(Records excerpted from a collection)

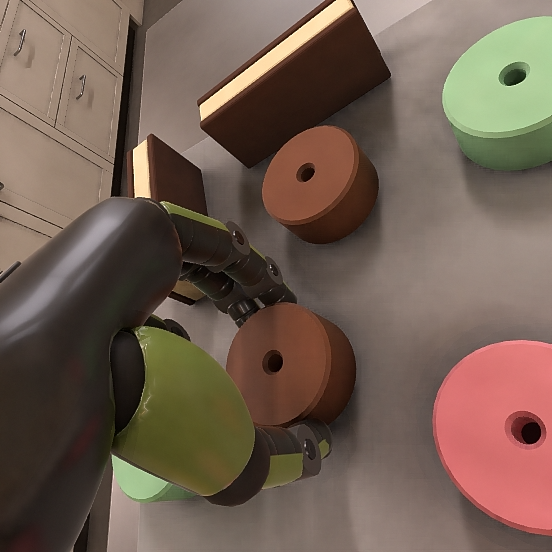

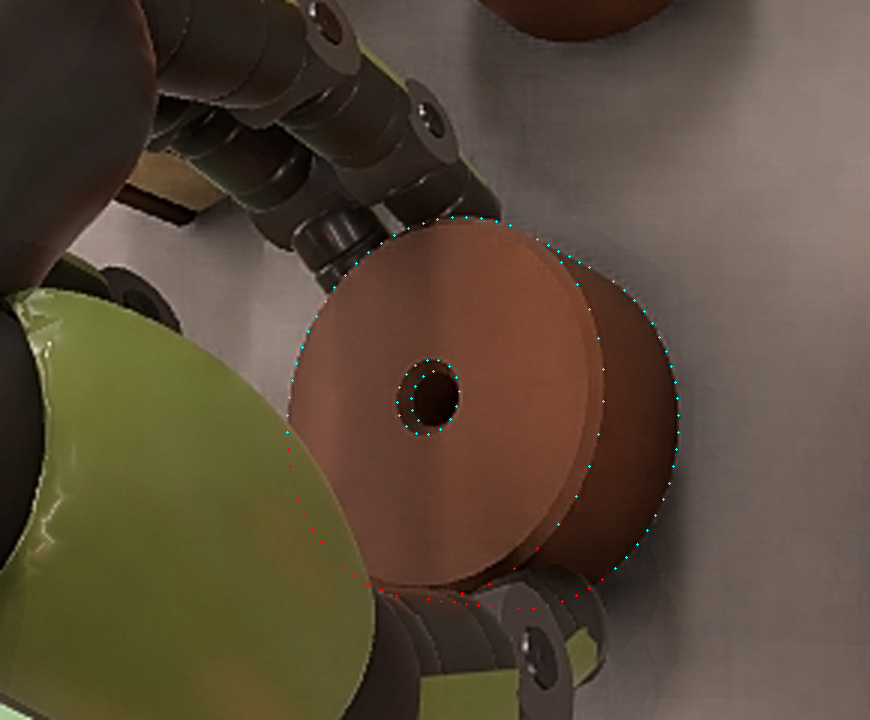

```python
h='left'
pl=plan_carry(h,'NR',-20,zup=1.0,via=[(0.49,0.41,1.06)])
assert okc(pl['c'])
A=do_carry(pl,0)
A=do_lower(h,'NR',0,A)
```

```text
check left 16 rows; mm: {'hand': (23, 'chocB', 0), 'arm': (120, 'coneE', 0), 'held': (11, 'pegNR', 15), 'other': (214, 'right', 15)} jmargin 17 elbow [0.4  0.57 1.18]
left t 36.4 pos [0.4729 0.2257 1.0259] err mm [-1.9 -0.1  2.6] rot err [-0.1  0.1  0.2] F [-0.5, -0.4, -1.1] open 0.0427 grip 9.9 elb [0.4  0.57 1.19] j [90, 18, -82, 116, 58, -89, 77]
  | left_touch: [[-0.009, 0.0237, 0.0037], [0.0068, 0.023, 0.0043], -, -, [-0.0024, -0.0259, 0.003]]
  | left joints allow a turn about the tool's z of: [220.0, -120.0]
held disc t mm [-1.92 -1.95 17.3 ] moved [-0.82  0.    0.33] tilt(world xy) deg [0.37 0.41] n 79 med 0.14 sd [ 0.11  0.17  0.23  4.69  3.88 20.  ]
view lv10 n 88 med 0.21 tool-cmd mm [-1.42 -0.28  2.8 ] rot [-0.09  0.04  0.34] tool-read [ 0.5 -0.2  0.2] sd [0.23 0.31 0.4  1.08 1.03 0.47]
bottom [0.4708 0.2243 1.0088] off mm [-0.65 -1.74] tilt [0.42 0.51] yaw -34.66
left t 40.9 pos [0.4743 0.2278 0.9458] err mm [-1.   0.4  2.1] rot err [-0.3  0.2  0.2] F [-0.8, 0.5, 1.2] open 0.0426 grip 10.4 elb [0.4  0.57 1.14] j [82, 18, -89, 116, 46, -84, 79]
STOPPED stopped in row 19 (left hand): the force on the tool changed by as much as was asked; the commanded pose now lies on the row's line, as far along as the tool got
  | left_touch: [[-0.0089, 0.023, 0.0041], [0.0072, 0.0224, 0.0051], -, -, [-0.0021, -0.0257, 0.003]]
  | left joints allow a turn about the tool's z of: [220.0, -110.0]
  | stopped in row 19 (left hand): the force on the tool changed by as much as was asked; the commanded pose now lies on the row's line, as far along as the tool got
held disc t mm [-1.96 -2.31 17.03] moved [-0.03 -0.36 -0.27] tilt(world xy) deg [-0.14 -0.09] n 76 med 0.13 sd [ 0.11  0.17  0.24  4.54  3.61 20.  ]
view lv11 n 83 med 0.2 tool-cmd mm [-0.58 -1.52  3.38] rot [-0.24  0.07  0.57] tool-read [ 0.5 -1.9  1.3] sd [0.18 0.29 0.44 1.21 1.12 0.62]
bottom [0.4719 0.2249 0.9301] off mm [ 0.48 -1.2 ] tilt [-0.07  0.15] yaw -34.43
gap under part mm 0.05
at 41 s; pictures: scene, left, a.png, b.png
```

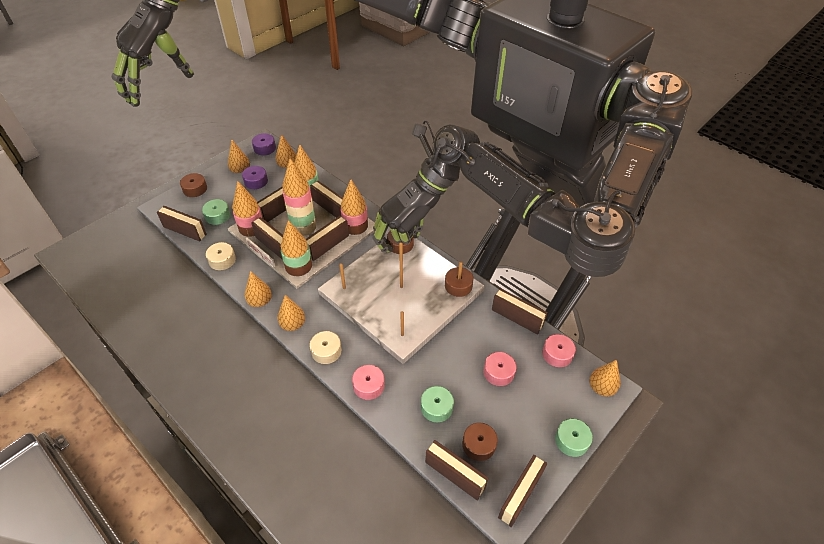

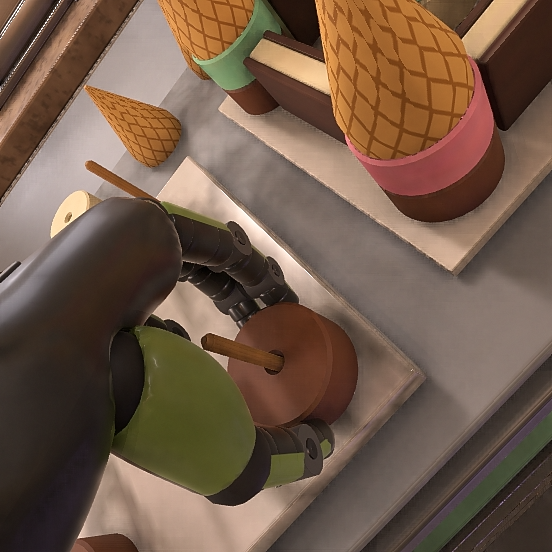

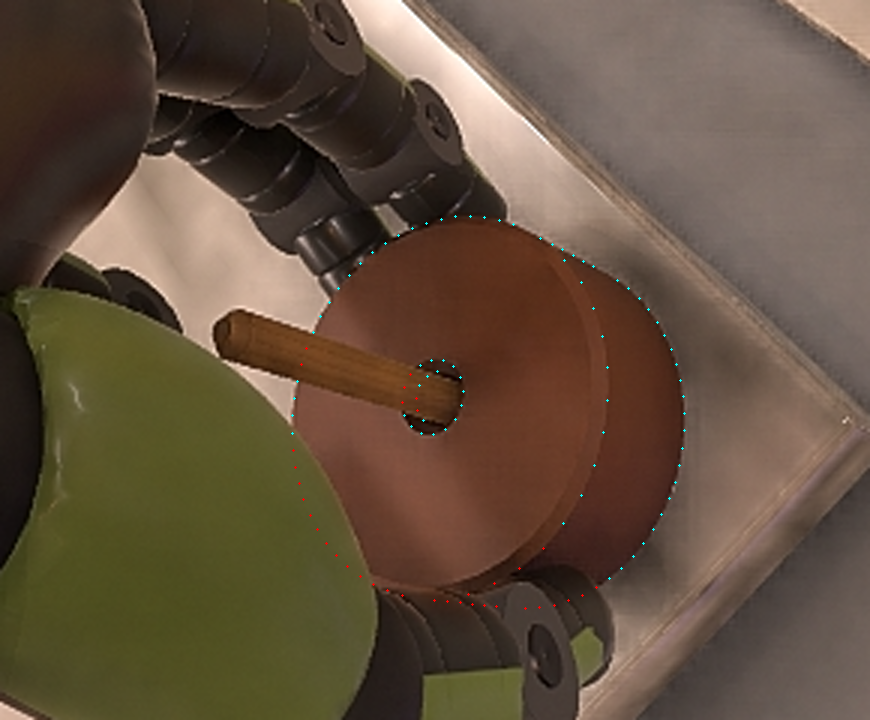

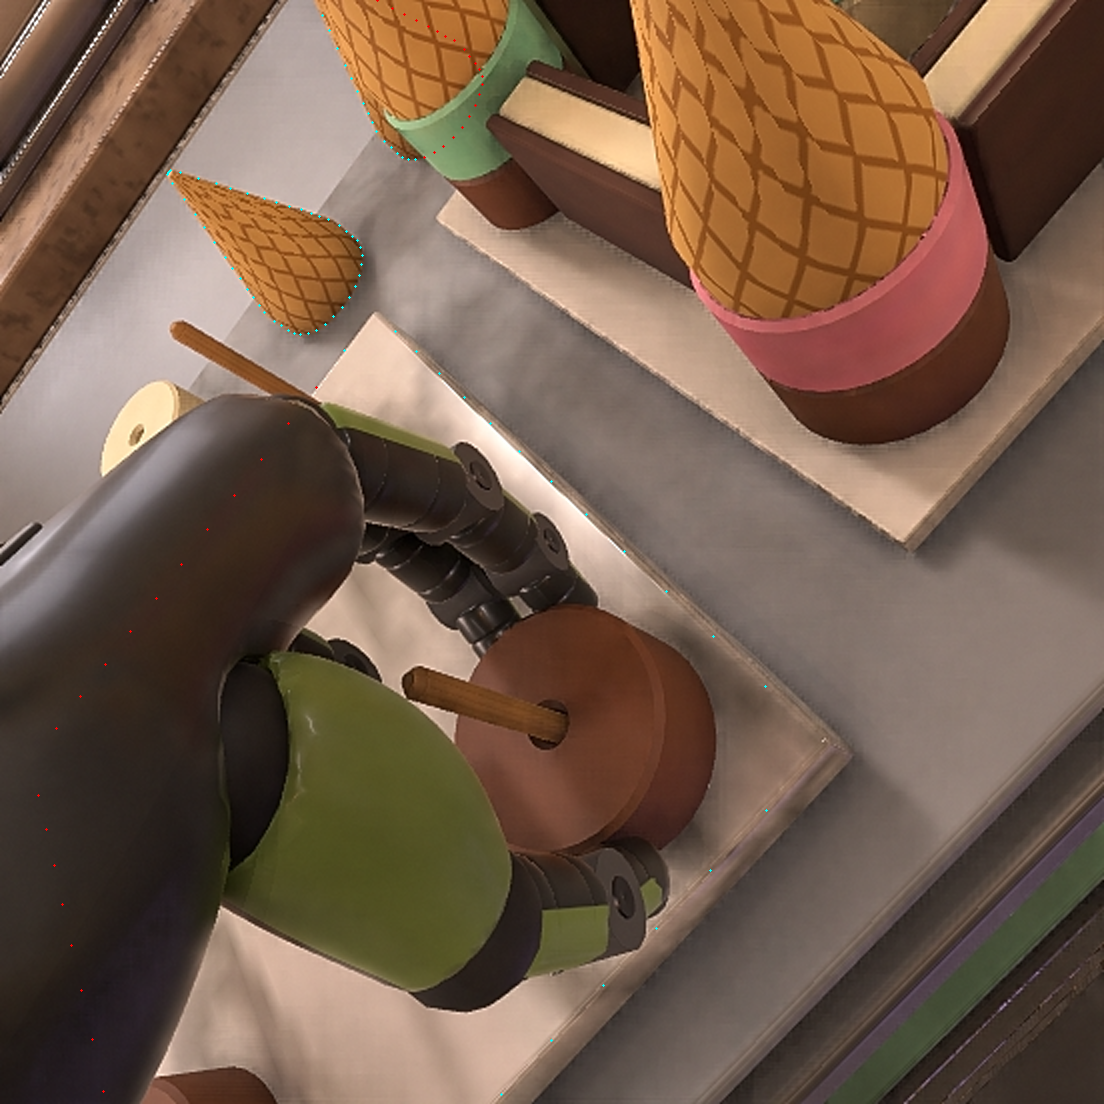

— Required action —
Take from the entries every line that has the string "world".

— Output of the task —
held disc t mm [-1.92 -1.95 17.3 ] moved [-0.82  0.    0.33] tilt(world xy) deg [0.37 0.41] n 79 med 0.14 sd [ 0.11  0.17  0.23  4.69  3.88 20.  ]
held disc t mm [-1.96 -2.31 17.03] moved [-0.03 -0.36 -0.27] tilt(world xy) deg [-0.14 -0.09] n 76 med 0.13 sd [ 0.11  0.17  0.24  4.54  3.61 20.  ]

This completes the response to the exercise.